A MESSAGE FROM THE REV. J.C. AUSTIN: GOOD ENOUGH

Kate Bowler is a professor of the history of North American Christianity at Duke Divinity School, having studied at both Duke and Yale University first. She is a person, in other words, of considerable accomplishment, and her academic work is highly regarded in the circles of the academy.

However, she is actually much better known for her public vulnerability in receiving a stage IV cancer diagnosis at age 35 when her career was just taking off and she was also the mother of a young son. She wrote the book, Everything Happens for a Reason (And Other Lies I’ve Loved) to reflect personally and theologically on her struggle to come to terms with all.

In addition to having one of the best book titles I’ve ever encountered, her honesty, insight, and humor struck a deep chord with people well outside of academic circles, so much so that she stayed on the New York Times’ bestseller list for five weeks, which is very unusual for a religion scholar!

Since then, she has hosted a very popular podcast called “Everything Happens,” in which she interviews faith leaders and other public figures about what they’ve learned about themselves and life in going through difficult circumstances, and gave an extremely popular Ted Talk, which I strongly commend to you if you don’t have the time or energy to read her whole book (you can find it at this link).

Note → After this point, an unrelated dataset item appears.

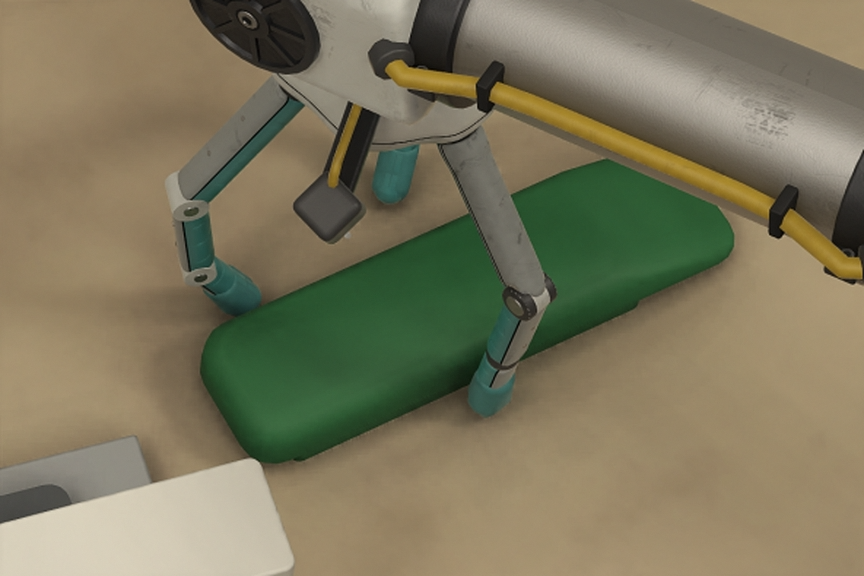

More recently, she compiled a set of blessings for navigating the imperfections of life into a book called Good Enough, which is certainly a concept that many of us struggle with! The titles of the blessings vary from the seemingly familiar (e.g., “a blessing for courage”) to the pointedly honest (“a blessing for 2021 after a dumpster fire of a year”).

As I was thinking about our ongoing sermon series, “An Off-Road Faith,” I suspected that Kate would have a blessing that might be particularly well suited to this season in our life as a congregation. And I was right.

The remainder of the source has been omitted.